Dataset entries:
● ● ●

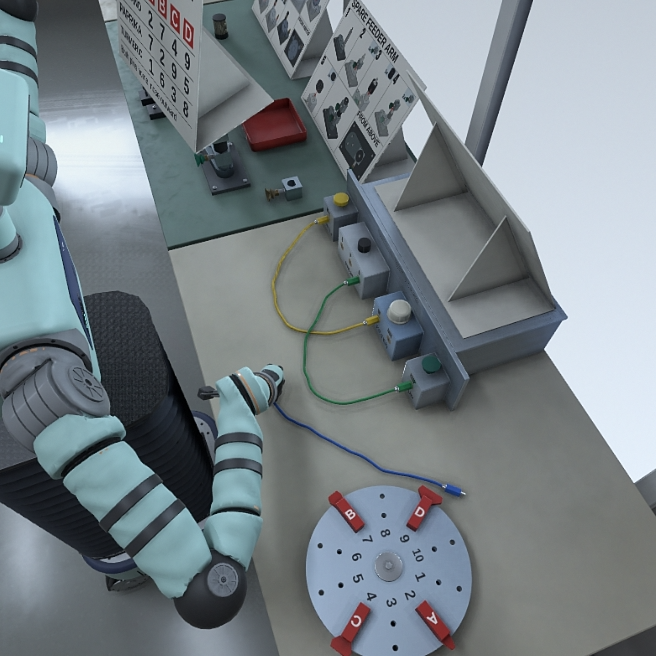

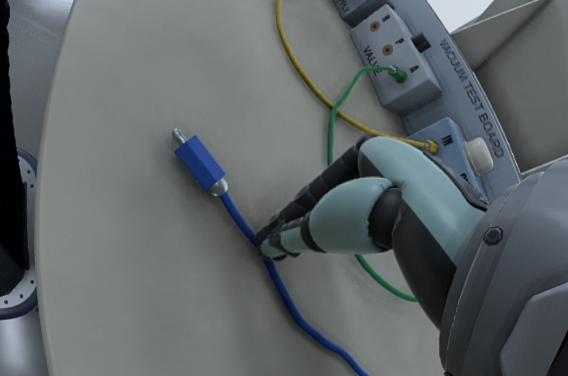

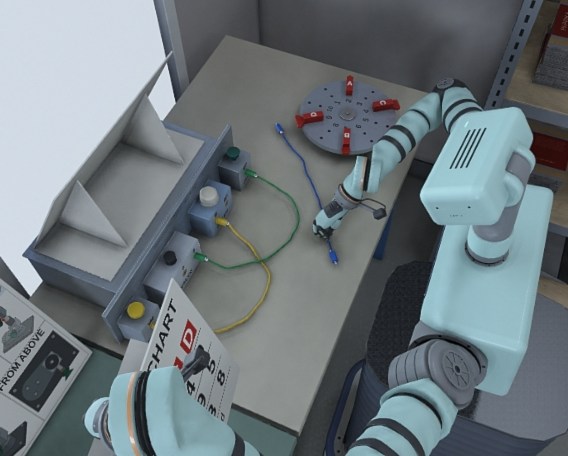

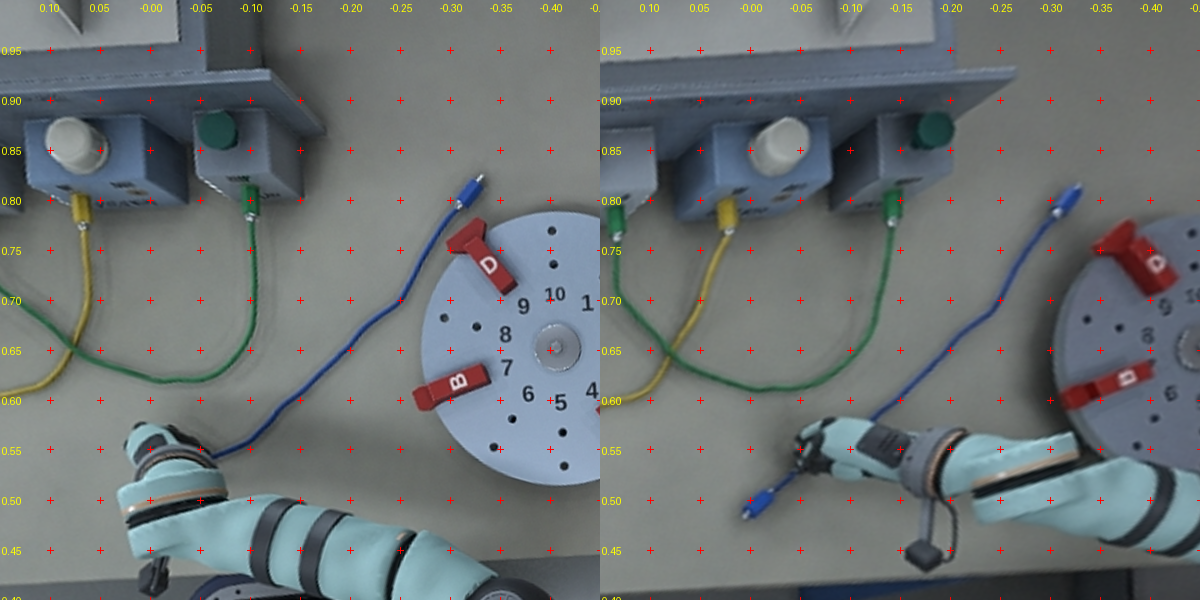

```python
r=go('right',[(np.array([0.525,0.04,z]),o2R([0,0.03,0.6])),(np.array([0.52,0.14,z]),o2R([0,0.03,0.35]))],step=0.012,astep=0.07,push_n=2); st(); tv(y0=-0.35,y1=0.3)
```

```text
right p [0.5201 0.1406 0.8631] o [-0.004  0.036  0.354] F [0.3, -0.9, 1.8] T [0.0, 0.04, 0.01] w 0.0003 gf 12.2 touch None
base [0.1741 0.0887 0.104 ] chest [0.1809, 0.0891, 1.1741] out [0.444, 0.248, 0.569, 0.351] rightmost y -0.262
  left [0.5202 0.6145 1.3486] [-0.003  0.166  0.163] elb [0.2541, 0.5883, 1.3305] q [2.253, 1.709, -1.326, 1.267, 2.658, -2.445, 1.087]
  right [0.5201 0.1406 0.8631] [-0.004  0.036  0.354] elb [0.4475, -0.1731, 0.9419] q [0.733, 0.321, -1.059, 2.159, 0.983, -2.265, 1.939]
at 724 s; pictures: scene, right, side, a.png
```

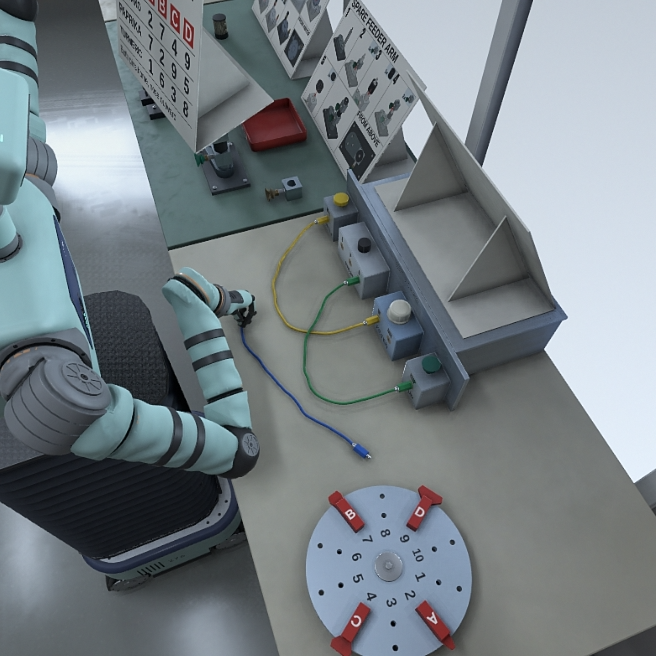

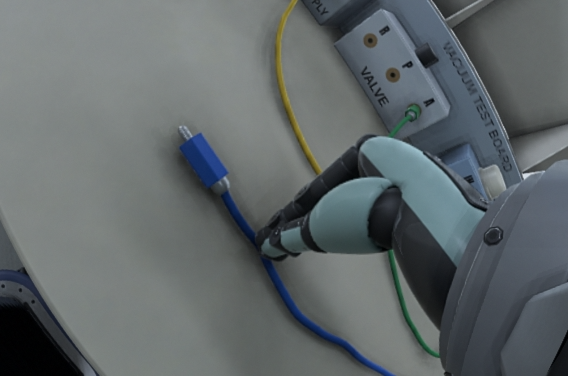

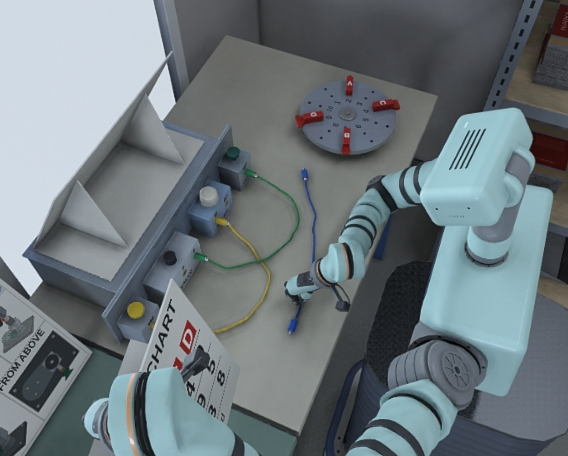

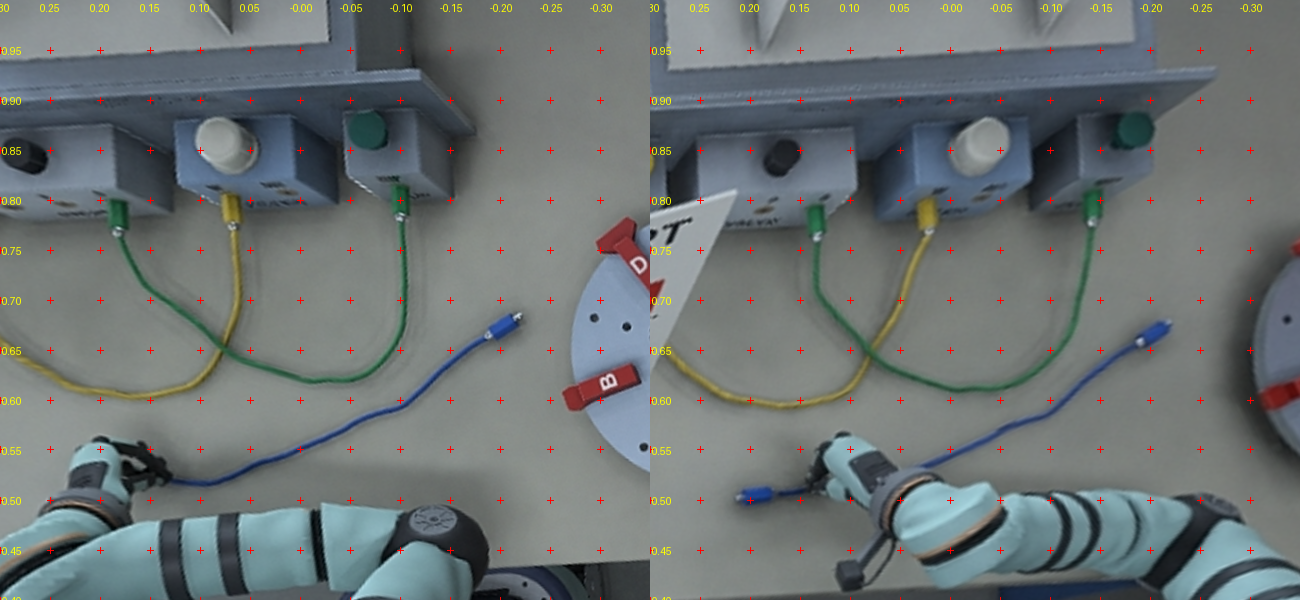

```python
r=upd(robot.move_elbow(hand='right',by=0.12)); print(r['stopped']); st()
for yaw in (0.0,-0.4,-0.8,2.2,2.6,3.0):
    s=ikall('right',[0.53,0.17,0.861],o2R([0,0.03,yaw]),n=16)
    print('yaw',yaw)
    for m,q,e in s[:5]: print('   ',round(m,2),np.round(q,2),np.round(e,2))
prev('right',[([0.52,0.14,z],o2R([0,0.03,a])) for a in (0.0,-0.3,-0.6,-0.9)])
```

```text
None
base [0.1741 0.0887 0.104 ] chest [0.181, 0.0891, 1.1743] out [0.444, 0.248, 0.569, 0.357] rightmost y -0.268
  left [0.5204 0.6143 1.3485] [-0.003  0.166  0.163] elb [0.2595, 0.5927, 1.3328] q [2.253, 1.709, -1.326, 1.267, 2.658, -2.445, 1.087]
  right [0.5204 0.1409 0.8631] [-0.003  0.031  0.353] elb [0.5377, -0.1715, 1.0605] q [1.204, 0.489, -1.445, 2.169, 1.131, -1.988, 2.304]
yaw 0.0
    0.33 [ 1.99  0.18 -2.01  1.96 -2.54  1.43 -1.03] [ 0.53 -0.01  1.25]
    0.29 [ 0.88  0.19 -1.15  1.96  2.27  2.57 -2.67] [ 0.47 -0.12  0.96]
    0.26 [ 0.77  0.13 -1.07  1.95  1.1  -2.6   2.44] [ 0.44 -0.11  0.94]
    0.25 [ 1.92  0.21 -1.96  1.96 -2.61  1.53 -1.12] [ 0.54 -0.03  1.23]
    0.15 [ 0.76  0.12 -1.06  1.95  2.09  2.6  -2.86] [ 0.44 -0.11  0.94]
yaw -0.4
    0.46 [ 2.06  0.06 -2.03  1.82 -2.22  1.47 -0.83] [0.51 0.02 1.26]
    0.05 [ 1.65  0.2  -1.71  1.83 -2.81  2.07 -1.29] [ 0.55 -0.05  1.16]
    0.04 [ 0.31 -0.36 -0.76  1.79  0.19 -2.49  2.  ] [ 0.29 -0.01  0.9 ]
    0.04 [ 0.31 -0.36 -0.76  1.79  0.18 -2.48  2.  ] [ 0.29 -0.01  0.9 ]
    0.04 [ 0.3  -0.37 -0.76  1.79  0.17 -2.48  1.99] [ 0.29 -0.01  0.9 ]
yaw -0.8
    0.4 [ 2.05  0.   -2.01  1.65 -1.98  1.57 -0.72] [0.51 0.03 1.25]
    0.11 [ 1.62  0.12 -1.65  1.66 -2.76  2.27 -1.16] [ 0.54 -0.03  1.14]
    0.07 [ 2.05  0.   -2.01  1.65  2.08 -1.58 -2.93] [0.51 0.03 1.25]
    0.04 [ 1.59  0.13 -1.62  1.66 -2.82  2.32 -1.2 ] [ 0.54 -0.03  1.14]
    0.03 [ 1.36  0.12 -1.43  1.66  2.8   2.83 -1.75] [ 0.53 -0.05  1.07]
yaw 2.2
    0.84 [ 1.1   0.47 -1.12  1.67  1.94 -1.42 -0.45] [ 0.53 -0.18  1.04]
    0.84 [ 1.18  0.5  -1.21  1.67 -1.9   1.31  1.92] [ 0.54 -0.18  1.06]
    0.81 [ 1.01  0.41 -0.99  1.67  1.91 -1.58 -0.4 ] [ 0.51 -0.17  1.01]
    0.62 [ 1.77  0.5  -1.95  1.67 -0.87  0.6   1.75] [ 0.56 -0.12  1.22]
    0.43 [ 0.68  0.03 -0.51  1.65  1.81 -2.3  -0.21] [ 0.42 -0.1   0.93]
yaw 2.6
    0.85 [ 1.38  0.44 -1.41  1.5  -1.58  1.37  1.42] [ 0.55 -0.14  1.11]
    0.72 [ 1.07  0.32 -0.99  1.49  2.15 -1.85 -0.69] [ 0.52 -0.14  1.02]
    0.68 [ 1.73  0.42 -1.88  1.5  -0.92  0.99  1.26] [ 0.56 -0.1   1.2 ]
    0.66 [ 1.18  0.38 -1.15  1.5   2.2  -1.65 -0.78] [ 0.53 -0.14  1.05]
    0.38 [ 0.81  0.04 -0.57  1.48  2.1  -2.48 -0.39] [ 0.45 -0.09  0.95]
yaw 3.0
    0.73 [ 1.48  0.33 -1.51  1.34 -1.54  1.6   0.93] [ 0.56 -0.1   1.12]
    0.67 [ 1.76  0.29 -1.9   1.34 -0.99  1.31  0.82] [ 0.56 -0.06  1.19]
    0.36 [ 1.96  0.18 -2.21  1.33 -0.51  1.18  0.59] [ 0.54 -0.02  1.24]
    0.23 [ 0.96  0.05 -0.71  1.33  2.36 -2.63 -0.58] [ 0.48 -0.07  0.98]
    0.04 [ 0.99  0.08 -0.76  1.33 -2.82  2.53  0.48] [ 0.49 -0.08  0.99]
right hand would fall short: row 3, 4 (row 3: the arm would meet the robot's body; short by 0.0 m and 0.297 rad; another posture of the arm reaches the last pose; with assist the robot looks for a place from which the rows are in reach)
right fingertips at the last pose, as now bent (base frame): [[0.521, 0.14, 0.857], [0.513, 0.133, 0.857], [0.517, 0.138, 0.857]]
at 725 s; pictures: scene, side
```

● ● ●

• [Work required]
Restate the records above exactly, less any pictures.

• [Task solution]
```python
r=go('right',[(np.array([0.525,0.04,z]),o2R([0,0.03,0.6])),(np.array([0.52,0.14,z]),o2R([0,0.03,0.35]))],step=0.012,astep=0.07,push_n=2); st(); tv(y0=-0.35,y1=0.3)
```

```text
right p [0.5201 0.1406 0.8631] o [-0.004  0.036  0.354] F [0.3, -0.9, 1.8] T [0.0, 0.04, 0.01] w 0.0003 gf 12.2 touch None
base [0.1741 0.0887 0.104 ] chest [0.1809, 0.0891, 1.1741] out [0.444, 0.248, 0.569, 0.351] rightmost y -0.262
  left [0.5202 0.6145 1.3486] [-0.003  0.166  0.163] elb [0.2541, 0.5883, 1.3305] q [2.253, 1.709, -1.326, 1.267, 2.658, -2.445, 1.087]
  right [0.5201 0.1406 0.8631] [-0.004  0.036  0.354] elb [0.4475, -0.1731, 0.9419] q [0.733, 0.321, -1.059, 2.159, 0.983, -2.265, 1.939]
at 724 s; pictures: scene, right, side, a.png
```





```python
r=upd(robot.move_elbow(hand='right',by=0.12)); print(r['stopped']); st()
for yaw in (0.0,-0.4,-0.8,2.2,2.6,3.0):
    s=ikall('right',[0.53,0.17,0.861],o2R([0,0.03,yaw]),n=16)
    print('yaw',yaw)
    for m,q,e in s[:5]: print('   ',round(m,2),np.round(q,2),np.round(e,2))
prev('right',[([0.52,0.14,z],o2R([0,0.03,a])) for a in (0.0,-0.3,-0.6,-0.9)])
```

```text
None
base [0.1741 0.0887 0.104 ] chest [0.181, 0.0891, 1.1743] out [0.444, 0.248, 0.569, 0.357] rightmost y -0.268
  left [0.5204 0.6143 1.3485] [-0.003  0.166  0.163] elb [0.2595, 0.5927, 1.3328] q [2.253, 1.709, -1.326, 1.267, 2.658, -2.445, 1.087]
  right [0.5204 0.1409 0.8631] [-0.003  0.031  0.353] elb [0.5377, -0.1715, 1.0605] q [1.204, 0.489, -1.445, 2.169, 1.131, -1.988, 2.304]
yaw 0.0
    0.33 [ 1.99  0.18 -2.01  1.96 -2.54  1.43 -1.03] [ 0.53 -0.01  1.25]
    0.29 [ 0.88  0.19 -1.15  1.96  2.27  2.57 -2.67] [ 0.47 -0.12  0.96]
    0.26 [ 0.77  0.13 -1.07  1.95  1.1  -2.6   2.44] [ 0.44 -0.11  0.94]
    0.25 [ 1.92  0.21 -1.96  1.96 -2.61  1.53 -1.12] [ 0.54 -0.03  1.23]
    0.15 [ 0.76  0.12 -1.06  1.95  2.09  2.6  -2.86] [ 0.44 -0.11  0.94]
yaw -0.4
    0.46 [ 2.06  0.06 -2.03  1.82 -2.22  1.47 -0.83] [0.51 0.02 1.26]
    0.05 [ 1.65  0.2  -1.71  1.83 -2.81  2.07 -1.29] [ 0.55 -0.05  1.16]
    0.04 [ 0.31 -0.36 -0.76  1.79  0.19 -2.49  2.  ] [ 0.29 -0.01  0.9 ]
    0.04 [ 0.31 -0.36 -0.76  1.79  0.18 -2.48  2.  ] [ 0.29 -0.01  0.9 ]
    0.04 [ 0.3  -0.37 -0.76  1.79  0.17 -2.48  1.99] [ 0.29 -0.01  0.9 ]
yaw -0.8
    0.4 [ 2.05  0.   -2.01  1.65 -1.98  1.57 -0.72] [0.51 0.03 1.25]
    0.11 [ 1.62  0.12 -1.65  1.66 -2.76  2.27 -1.16] [ 0.54 -0.03  1.14]
    0.07 [ 2.05  0.   -2.01  1.65  2.08 -1.58 -2.93] [0.51 0.03 1.25]
    0.04 [ 1.59  0.13 -1.62  1.66 -2.82  2.32 -1.2 ] [ 0.54 -0.03  1.14]
    0.03 [ 1.36  0.12 -1.43  1.66  2.8   2.83 -1.75] [ 0.53 -0.05  1.07]
yaw 2.2
    0.84 [ 1.1   0.47 -1.12  1.67  1.94 -1.42 -0.45] [ 0.53 -0.18  1.04]
    0.84 [ 1.18  0.5  -1.21  1.67 -1.9   1.31  1.92] [ 0.54 -0.18  1.06]
    0.81 [ 1.01  0.41 -0.99  1.67  1.91 -1.58 -0.4 ] [ 0.51 -0.17  1.01]
    0.62 [ 1.77  0.5  -1.95  1.67 -0.87  0.6   1.75] [ 0.56 -0.12  1.22]
    0.43 [ 0.68  0.03 -0.51  1.65  1.81 -2.3  -0.21] [ 0.42 -0.1   0.93]
yaw 2.6
    0.85 [ 1.38  0.44 -1.41  1.5  -1.58  1.37  1.42] [ 0.55 -0.14  1.11]
    0.72 [ 1.07  0.32 -0.99  1.49  2.15 -1.85 -0.69] [ 0.52 -0.14  1.02]
    0.68 [ 1.73  0.42 -1.88  1.5  -0.92  0.99  1.26] [ 0.56 -0.1   1.2 ]
    0.66 [ 1.18  0.38 -1.15  1.5   2.2  -1.65 -0.78] [ 0.53 -0.14  1.05]
    0.38 [ 0.81  0.04 -0.57  1.48  2.1  -2.48 -0.39] [ 0.45 -0.09  0.95]
yaw 3.0
    0.73 [ 1.48  0.33 -1.51  1.34 -1.54  1.6   0.93] [ 0.56 -0.1   1.12]
    0.67 [ 1.76  0.29 -1.9   1.34 -0.99  1.31  0.82] [ 0.56 -0.06  1.19]
    0.36 [ 1.96  0.18 -2.21  1.33 -0.51  1.18  0.59] [ 0.54 -0.02  1.24]
    0.23 [ 0.96  0.05 -0.71  1.33  2.36 -2.63 -0.58] [ 0.48 -0.07  0.98]
    0.04 [ 0.99  0.08 -0.76  1.33 -2.82  2.53  0.48] [ 0.49 -0.08  0.99]
right hand would fall short: row 3, 4 (row 3: the arm would meet the robot's body; short by 0.0 m and 0.297 rad; another posture of the arm reaches the last pose; with assist the robot looks for a place from which the rows are in reach)
right fingertips at the last pose, as now bent (base frame): [[0.521, 0.14, 0.857], [0.513, 0.133, 0.857], [0.517, 0.138, 0.857]]
at 725 s; pictures: scene, side
```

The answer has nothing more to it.